Indraneel Majumdar: Memories of Vaishali, City Pride, Misal Pav…

Vaishali: "The food, the ambience, the food, the people and the nostalgia I retain."

I meet a Puneite in some other part of the globe. Few things happen. At first, he does not believe that I was a Puneite and do call myself one often. Even now. So, I have to now make him believe. Without lapsing into my very colloquial Marathi. That could be painful. Sometimes. Okay, most of the time. How do I do that? Make him believe I was a Puneite? True blue!

Firstly, I wax eloquent about Vaishali. The food, the ambience, the food, the people and the nostalgia I retain. That particular chair that is not stable in the back area open seating on the left hand side. The Dosa that has a strange but very likeable crispiness in the centre. The chutney. Oh! The chutney!! Green chillies chopped into it. He says, no yaar! That’s ground Green Chillies. Is it! I exclaim and we are now talking the same language.
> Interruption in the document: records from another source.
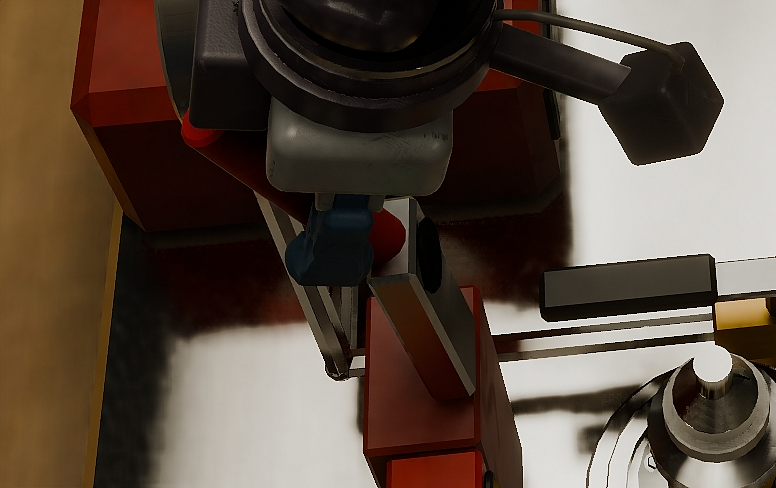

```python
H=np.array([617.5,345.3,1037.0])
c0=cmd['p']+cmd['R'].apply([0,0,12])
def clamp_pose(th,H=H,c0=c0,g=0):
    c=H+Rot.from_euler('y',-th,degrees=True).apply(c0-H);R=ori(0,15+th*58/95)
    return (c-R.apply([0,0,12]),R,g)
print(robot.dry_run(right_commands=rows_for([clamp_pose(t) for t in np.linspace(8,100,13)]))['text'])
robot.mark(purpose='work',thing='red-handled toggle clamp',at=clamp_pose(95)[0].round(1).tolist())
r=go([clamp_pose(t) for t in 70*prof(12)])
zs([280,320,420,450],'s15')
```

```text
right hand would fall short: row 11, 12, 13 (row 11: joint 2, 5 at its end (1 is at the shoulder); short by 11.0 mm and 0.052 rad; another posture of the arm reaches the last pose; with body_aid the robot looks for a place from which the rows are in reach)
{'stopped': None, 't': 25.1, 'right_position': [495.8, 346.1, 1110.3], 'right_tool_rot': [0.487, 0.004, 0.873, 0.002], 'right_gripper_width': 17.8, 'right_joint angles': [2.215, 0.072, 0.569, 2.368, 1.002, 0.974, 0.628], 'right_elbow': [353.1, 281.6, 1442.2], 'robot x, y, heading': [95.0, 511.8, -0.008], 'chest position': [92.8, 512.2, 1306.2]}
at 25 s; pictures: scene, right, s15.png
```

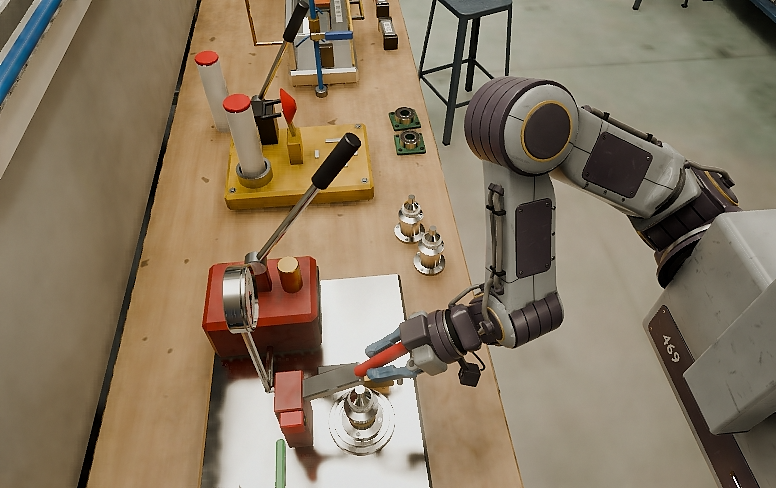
Then, I speak about watching movies in CityPride. You, a Kothrud guy? He asks. And I nod my head vehemently to signify that exalted status all the more. We are nearly bumping chests now in camaraderie. We want to pick each other’s nose. We want to celebrate the latest Kumar Builders development together. We want to hug each other and weep “Girish Kulkarni”. Yeah, Girish Kulkarni! My knowledge about his works floors the Puneite. He wants to break Karachi Biscuits with me now. Not break, dip in tea and have. Tea from University Road tapri, if you please.

I shyly tell him that I have not been inside the Pune University campus except for a movie shoot. I played the role of a Professor. He is gaga. He wants to know which film. He loves me. He cannot smooch me as it is not appreciated in our environs. But he is nearly there. I say that I have never managed to see the film. He is aghast. He is a Puneite. A self-respecting Puneite should announce himself on all social media channels and flood WhatsApp with this link. I have no answer to that. He is crestfallen.
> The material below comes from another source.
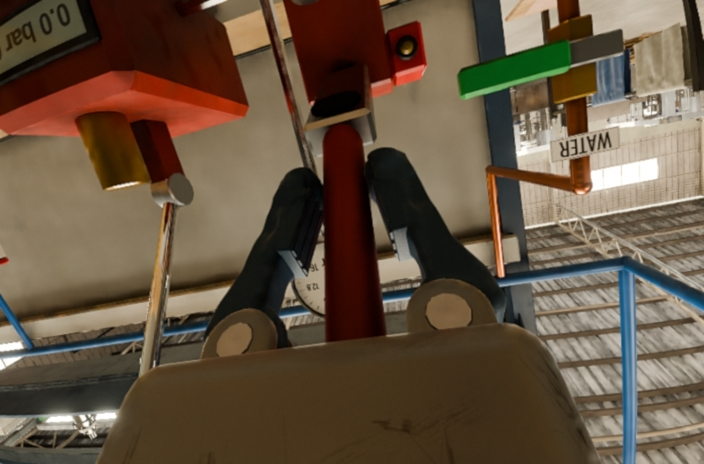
To perk him up, I start with Paan in Shivajinagar and Misal Pav in Bibvewadi. He’s forgotten my unseen film. He is purring again. Misal Pav, he feels, is a treasure that’s lost on the general human population of the earth except Pune. He discusses Misal like a pro. He feels a place in Nigdi is the best. I let him win. It is essential. He needs to be the original Puneite. He should win in all foodie arguments. He tells me about a website that is just about Misal. Holy Moly! I did not know this. I tell him that. He is laughing. Like Johnny Lever on stage. He is laughing at me. He is snorting between laughs. His laugh starts from the visible belly and shakes its way up like those auto guys used to laugh at the Chinchwad crossing when I used to implore them to go to NIBM.

We are good friends when we part.

Of course, I don’t speak about burly cops, ugly irresponsible traffic and holy cows in the middle of the road. I also don’t speak about overflowing drains in Bavdhan. Please notice, I don’t speak of such things. It is important. Only then, we can chest bump and have a paan, you know!